This minicourse is designed as a foundational gateway into the world of Projective Algebraic Geometry. Through the study of conics—the simplest yet most profound examples of algebraic curves—students will transition from classical Euclidean intuition to the powerful methods of modern geometry.

The primary objective is to equip students with the tools to classify conics across different settings: affine, projective, and over various algebraic fields. We will explore the deep interplay between linear algebra (bilinear forms and symmetric matrices) and geometry, culminating in an introduction to the Zaraki topology and the study of families of conics (pencils).

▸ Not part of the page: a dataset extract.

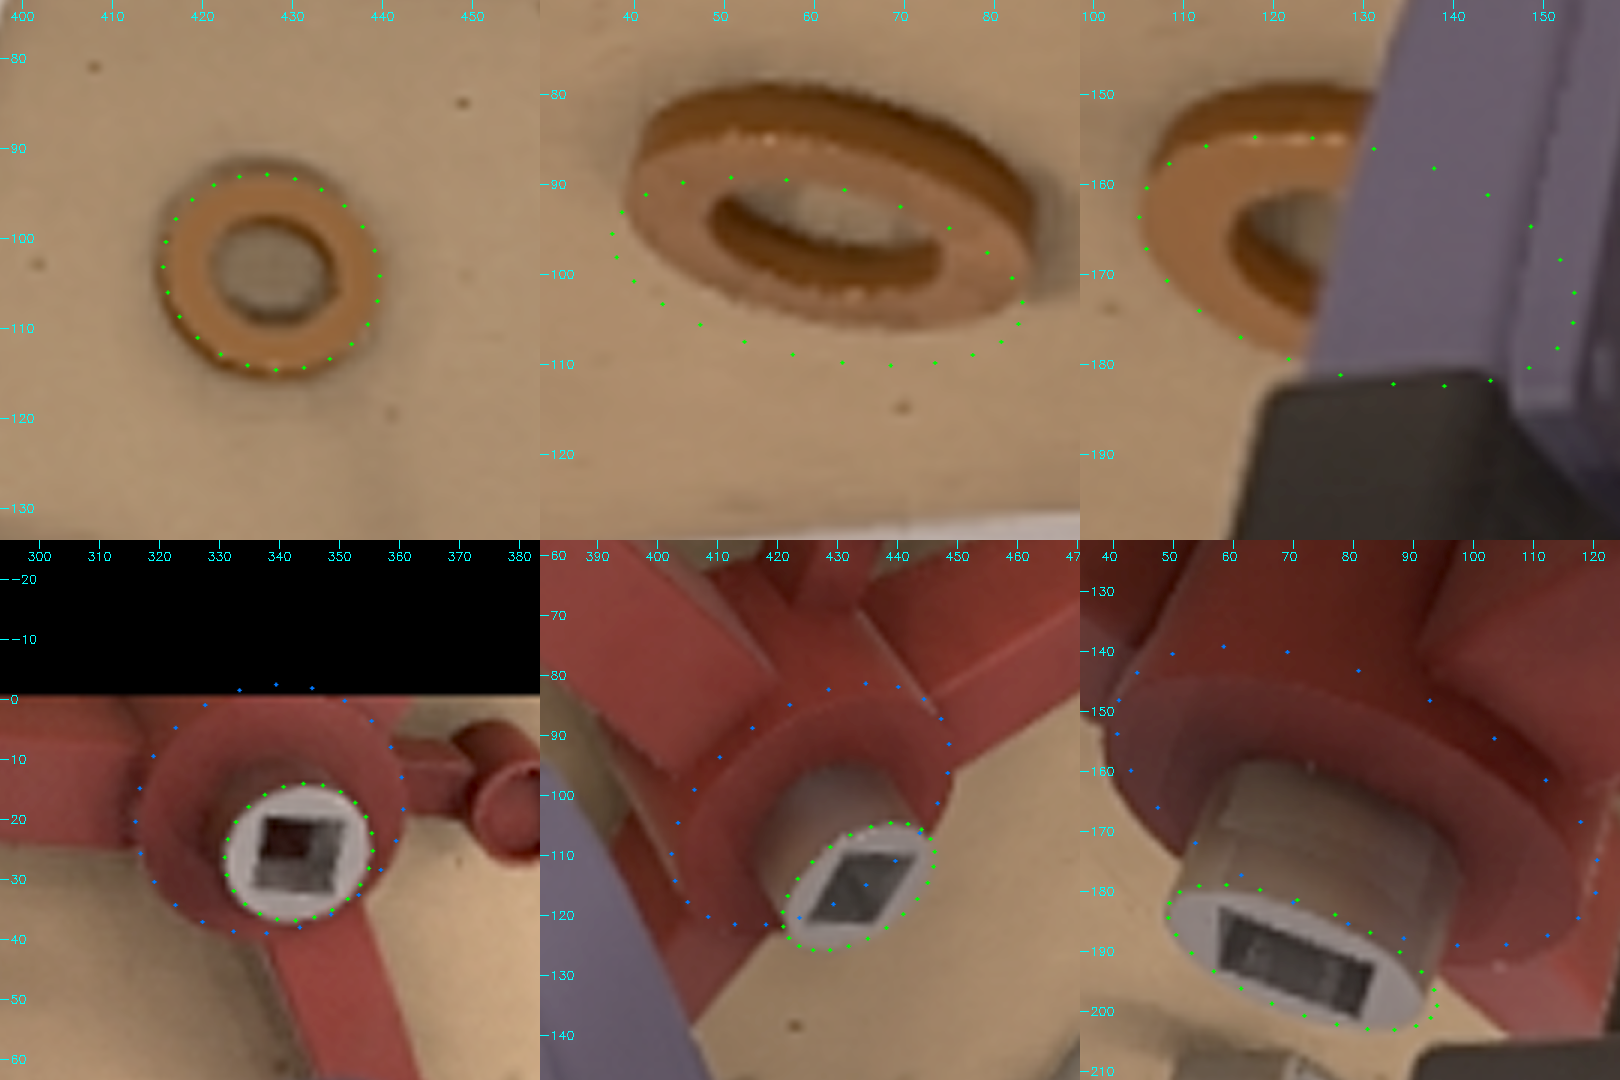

By the end of the course, participants will understand how these classical objects serve as a cornerstone for contemporary research in higher-dimensional algebraic varieties.

Key Learning Objectives:

• Mastering homogeneous coordinates and the structure of the projective plane.

• Understanding the transition from affine equations to projective varieties.

• Analyzing the parameter space of conics and its degenerations.

Organized by the DelTaMat project formed Jimmy Santamaria and Charlie Lozano at Universidad Mayor de San Andrés, this two-week course serves as an introduction to algebraic geometry through the study of affine algebraic curves. In the first week, we will explore the category of algebraic sets, laying the foundation for understanding their structure. The second week will focus on plane curves, examining their fundamental properties and key examples. 

The course is designed for students interested in developing a geometric intuition for algebraic varieties in a basic level.